Sur notre toute première photo datée du 17 septembre 1924, alors que l’Ecolint comptait huit élèves et trois enseignants, Loïs est la fillette de six ans assise au premier plan, se protégeant les yeux du soleil. Depuis, elle a fidèlement suivi le développement de l’école, gardant un intérêt bienveillant mais critique sur l’évolution de l’Ecolint maintenant que nous comptons plus de 4500 élèves et des dizaines de milliers d’anciens élèves dispersés dans le monde entier. Voici quelques réflexions qui témoignent de son infatigable implication et qu’elle nous a transmises à l’occasion de la Réunion mondiale des anciens, événement qui coïncidait avec notre 90e anniversaire en 2014 :

“En pensant à la prochaine réunion mondiale ou nous célébrerons les 90 ans de l'Ecole, je voudrais proposer un nouveau défi. 1924, l'année de la création de l'Ecole était une période d'euphorie. La "grande Guerre" 1914-1918 venait de se terminer, la Société des Nations était  née permettant aux peuples et aux nations de régler leurs  différends par le dialogue et l'arbitrage plutôt que par la guerre. Mais une génération plus tard éclate la seconde guerre mondiale.  Cependant l'Ecole a continué à œuvrer pour la paix, engageant dans cet effort ses enseignants, ses élèves et les milliers d'anciens dispersés aux quatre coins du monde. Et la tâche n'est toujours pas terminée, les conflits se multiplient. Que faire ? Ne pourrions-nous pas engager une réflexion sur la place et le rôle des minorités dans nos sociétés: minorités ethniques, linguistiques, religieuses ou raciales. Il y en a partout, dans tous les pays, dans toutes les sociétés, ignorées ou bafouées par la majorité. Si l'on pouvait reconnaître leur légitimité et leur valeur et leur donner leur juste place cela permettrait peut-être d'éviter des conflits. Apprendre à se tolérer, à reconnaitre la valeur de l'Autre, à le respecter. Tous sont nécessaires pour former une société humaine riche de toutes les cultures, de toutes les croyances. Nous pourrions engager la communauté de notre Ecole à réfléchir à cette question en vue de notre prochain anniversaire. Ce serait vraiment le rôle de notre Ecole qui est l'exemple même de cet enrichissement par la différence. Montrer que c'est possible et proposer des voies à suivre pour mieux vivre ensemble serait une tâche intéressante pour tous, pour les élèves actuels comme pour nous leurs aînés.”

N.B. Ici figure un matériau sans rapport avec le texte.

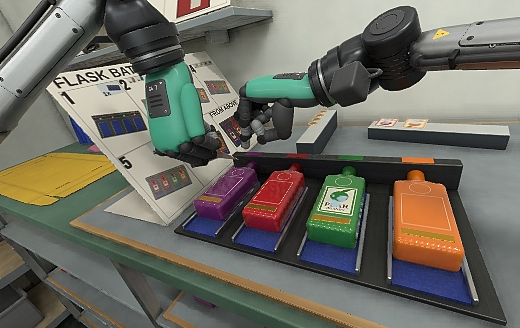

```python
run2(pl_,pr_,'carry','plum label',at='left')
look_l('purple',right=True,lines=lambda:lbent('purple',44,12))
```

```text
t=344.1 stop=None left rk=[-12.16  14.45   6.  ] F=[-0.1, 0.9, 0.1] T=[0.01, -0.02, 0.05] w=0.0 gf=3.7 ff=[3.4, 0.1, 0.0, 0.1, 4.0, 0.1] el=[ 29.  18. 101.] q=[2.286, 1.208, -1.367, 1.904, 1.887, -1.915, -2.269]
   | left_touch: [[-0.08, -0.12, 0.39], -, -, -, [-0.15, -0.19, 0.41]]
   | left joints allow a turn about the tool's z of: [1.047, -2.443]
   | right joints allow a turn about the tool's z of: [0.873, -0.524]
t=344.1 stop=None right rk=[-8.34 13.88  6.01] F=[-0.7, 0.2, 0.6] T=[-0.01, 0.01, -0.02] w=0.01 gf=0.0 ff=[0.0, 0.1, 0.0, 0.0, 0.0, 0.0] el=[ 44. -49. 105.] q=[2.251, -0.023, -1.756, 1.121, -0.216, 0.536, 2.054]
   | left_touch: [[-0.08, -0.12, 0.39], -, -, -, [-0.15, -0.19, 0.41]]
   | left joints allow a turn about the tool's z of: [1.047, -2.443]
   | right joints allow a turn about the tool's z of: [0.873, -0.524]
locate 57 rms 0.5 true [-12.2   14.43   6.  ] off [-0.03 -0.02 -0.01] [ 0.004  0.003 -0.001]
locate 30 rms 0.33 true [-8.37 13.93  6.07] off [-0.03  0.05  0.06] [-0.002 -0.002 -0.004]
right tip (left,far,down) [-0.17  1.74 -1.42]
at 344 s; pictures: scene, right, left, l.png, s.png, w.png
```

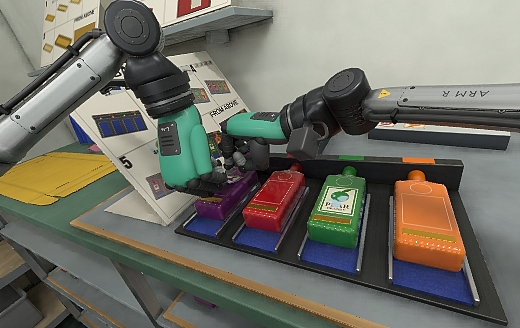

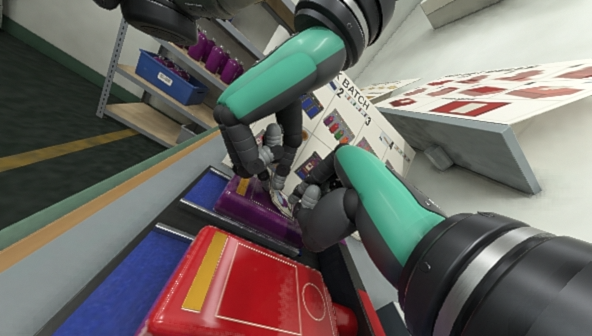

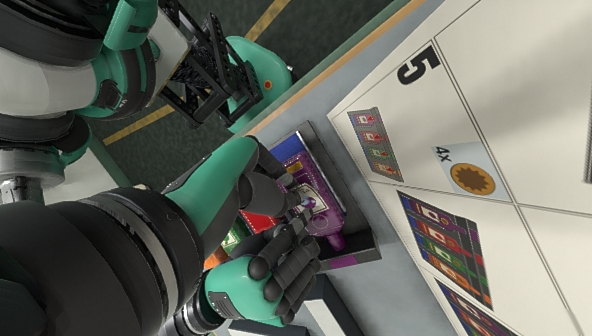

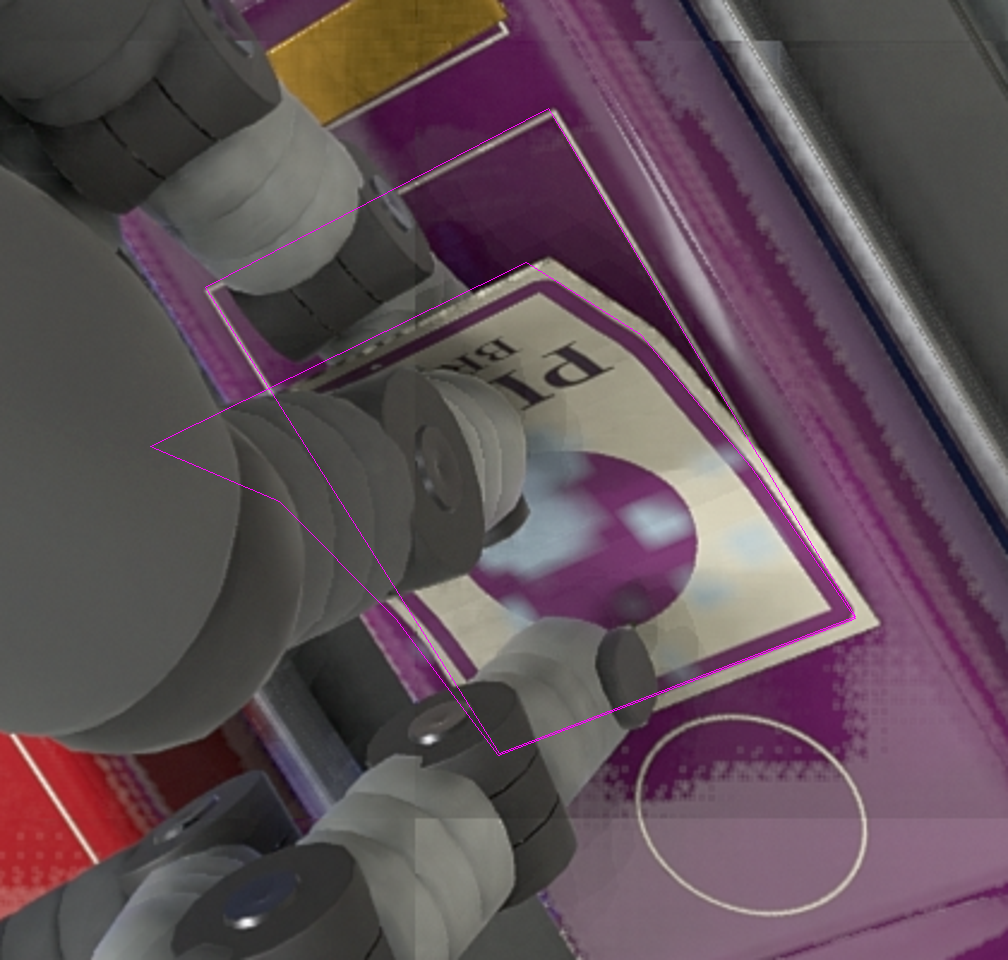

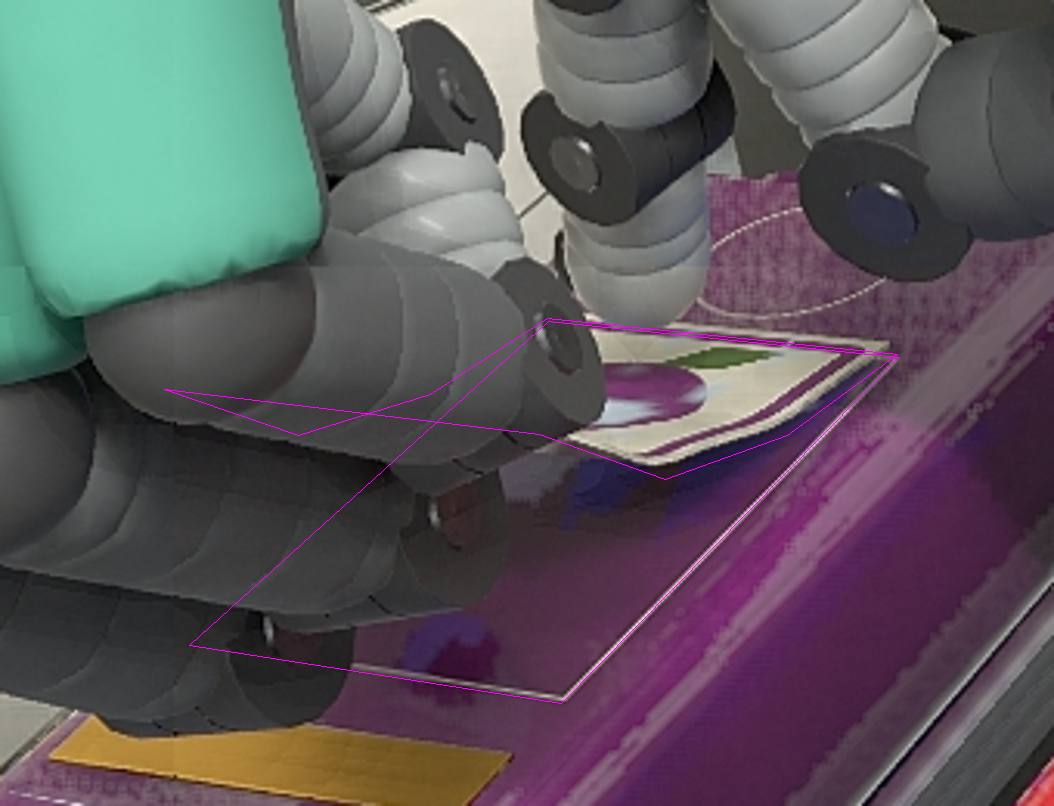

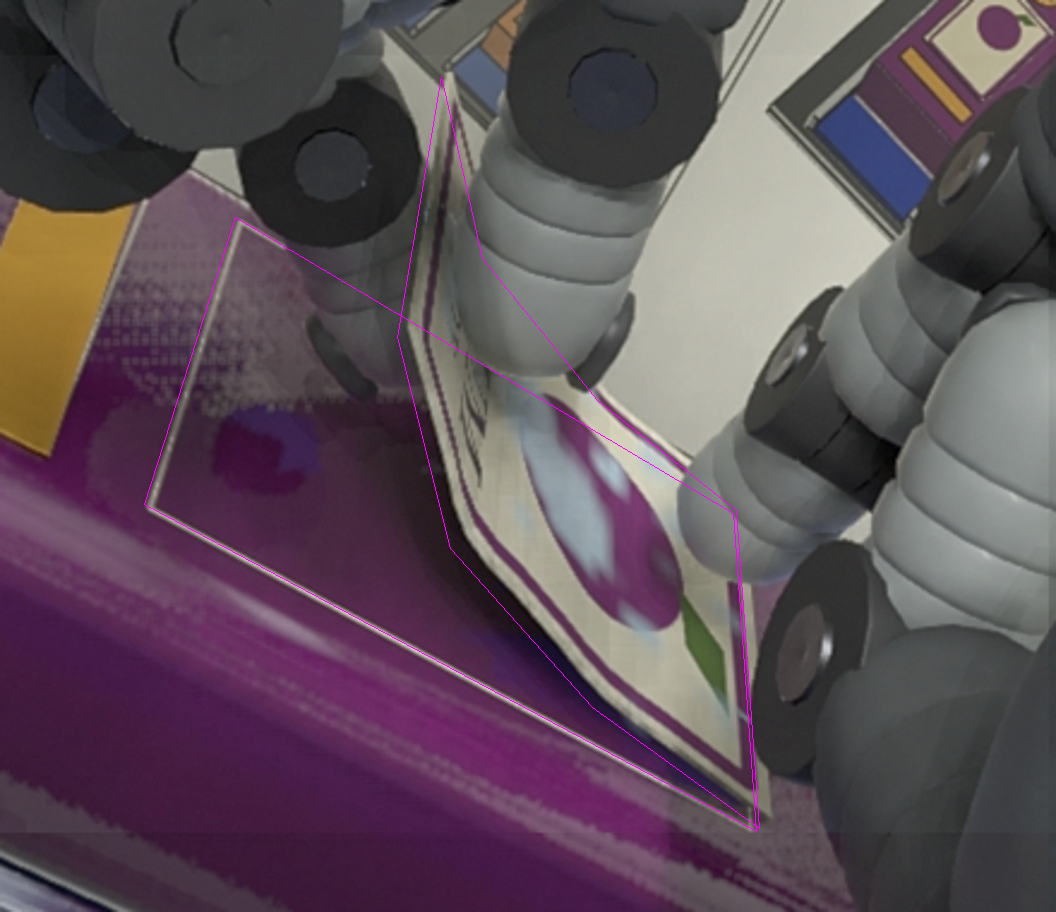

Pour reprendre le mot d’esprit de Voltaire : « Si Loïs n’avait pas existé, il aurait fallu l’inventer ». Heureusement, elle a bel et bien existé et, en septembre 2017, à l’occasion du 93e anniversaire de l’Ecolint, elle a fidèlement répondu à l’appel pour s’adresser à nos élèves dans le Théâtre grec. Il est difficile de concevoir l’Ecolint sans Loïs, privée de ce témoin suprême et de cette référence ultime. Vous pouvez, si vous le souhaitez, l'imaginer veillant avec une tendre sévérité sur l'intégrité de l'Ecolint depuis un niveau existentiel supérieur. Il ne pourrait y avoir meilleur présence à se pencher sur notre épaule. 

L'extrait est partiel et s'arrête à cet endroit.